O conflito entre os dois é de natureza religiosa. Omar é muçulmano, Emilie, católica. Emir tem ódio de muçulmanos em geral, que considera responsáveis pela morte de seus pais. Temos aqui o eixo em torno do qual girará o filme: a necessidade de tolerância para que o encontro com o outro não seja mortal.

Mas sobretudo o início da viagem mostra um tipo de expectativa dos viajantes: eles saem de lugares abalados pela Segunda Guerra ou pelos conflitos coloniais e veem o Brasil como lugar de esperança, onde qualquer um —independentemente de suas diferenças— pode trabalhar e prosperar.

Chegando ao Brasil, a surpresa é constatar que o filme continuará em preto e branco, como no início. A nova terra não traz a exuberância de seu colorido. A mim pareceu uma boa decisão, pois a delicadeza do filme poderia sucumbir ao colorido. É uma perda calculada, em todo caso.

Depois, o filme se consolida como, sobretudo, a disputa entre tolerância e intolerância, o papel do intolerante cabendo a Emir, cada vez mais, o papel do irmão machista que se atribui o dever de controlar a vida da irmã, de tal modo que pode até mesmo se destruir por isso.

Mas será só isso? Emir se mostrará muito mais do que um irmão zeloso à maneira do machismo oriental às antigas —pelo menos essa é a mitologia. Mais do que a proteger do muçulmano, ele está apaixonado pela irmã; um caso de incesto, em suma, que não deixa de evocar, pela intensidade, o velho Scarface.

O certo é que com isso o Oriente referido no título perde um tanto de força.
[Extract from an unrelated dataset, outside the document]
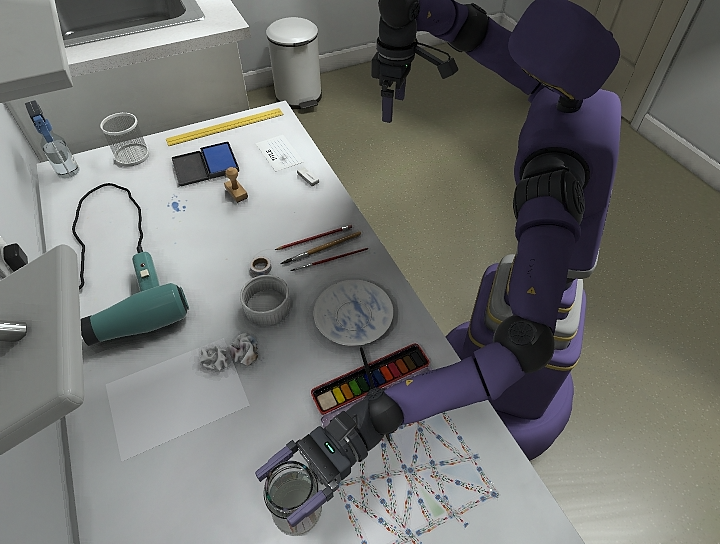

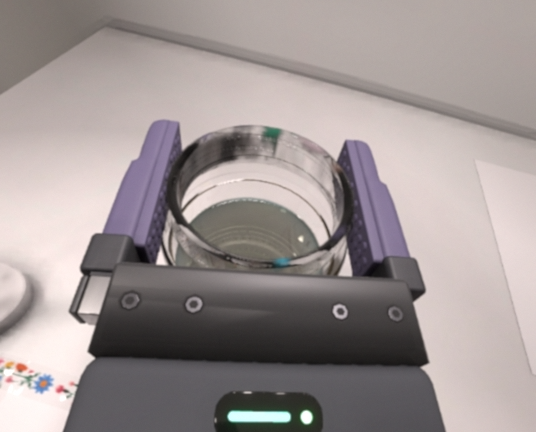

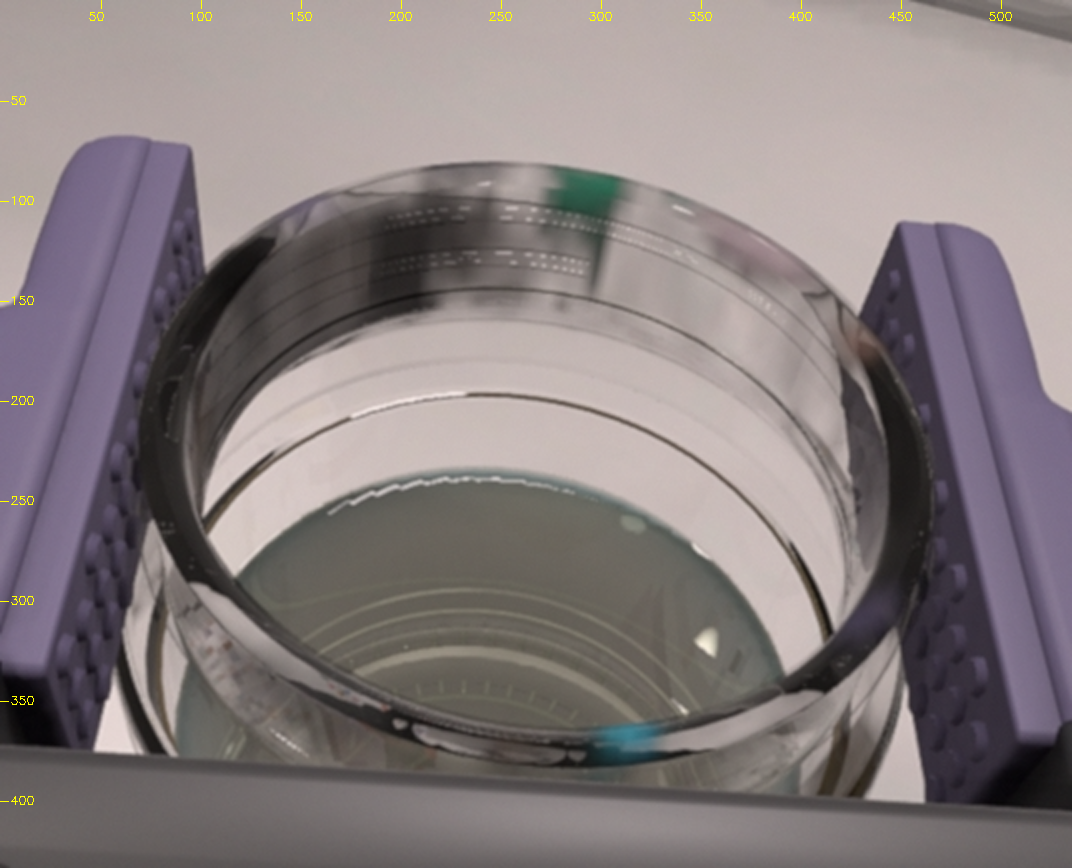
Ele se restringe basicamente ao triângulo amoroso que se forma e às suas decorrências. Algum contato com os indígenas da região pode ampliar um pouco a ideia, mas não tanto assim.

A exploração da paisagem amazônica é tão mais eficaz quanto o branco e preto não permite o ela tome conta do filme, o que é sempre um risco. E a direção dos atores é eficiente. Destaque para os diálogos, um ponto forte de Gomes desde pelo menos sua obra-prima “Cinema, Aspirinas e Urubus”. Eles referem-se quase sempre, também aqui, a coisas do cotidiano e, no entanto, conseguem conduzir o roteiro com suavidade.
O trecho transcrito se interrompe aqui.